The current ordinance applies to a small number of workers - about 600 - at the bottom of the wage scale. Mayor Walsh and health officials recommend both an expansion of its reach and increased efforts to enforce its implementation, including improved data collection systems. The Walsh Administration and BPHC will use the data collected to better target programs and services, such as job training opportunities, to low wage workers. Officials plan to work with local, private businesses around enforcement and expansion.

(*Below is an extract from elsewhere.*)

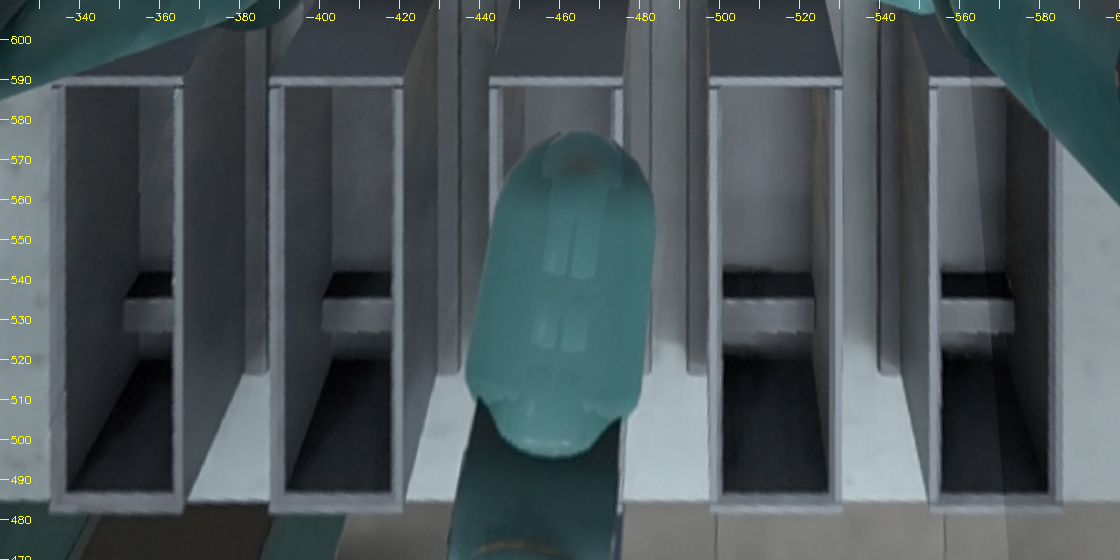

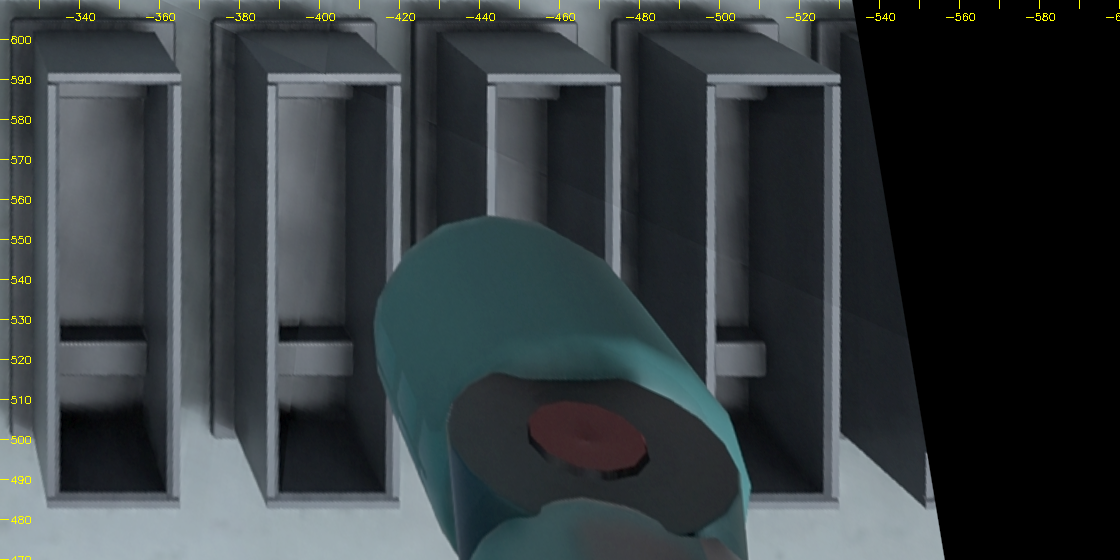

The project, which is funded through a grant from the Health Impact Project (a joint venture of the Pew Charitable Trusts and the Robert Wood Johnson Foundation), began in November 2014. The living wage ordinance economic analysis was performed by partners at the Center for Social Policy at the University of Massachusetts Boston. With the city's commitment to economic equity and inclusion, the results offer a better understanding of the connection between health and economic factors, paving the way for changes that could improve the health and well-being of low wage workers.

Mayor Walsh, BPHC, City Council and the Advisory Board will continue to fully explore opportunities to expand and strengthen the Living Wage Ordinance.

About the Boston Public Health Commission
The Boston Public Health Commission, the country's oldest health department, is an independent public agency providing a wide range of health services and programs. It is governed by a seven-member board of health appointed by the Mayor of Boston.

Public service and access to quality health care are the cornerstones of our mission - to protect, preserve, and promote the health and well-being of all Boston residents, particularly those who are most vulnerable. The Commission's more than 40 programs are grouped into six bureaus: Child, Adolescent & Family Health; Community Health Initiatives; Homeless Services; Infectious Disease; Bureau of Recovery Services; and Emergency Medical Services.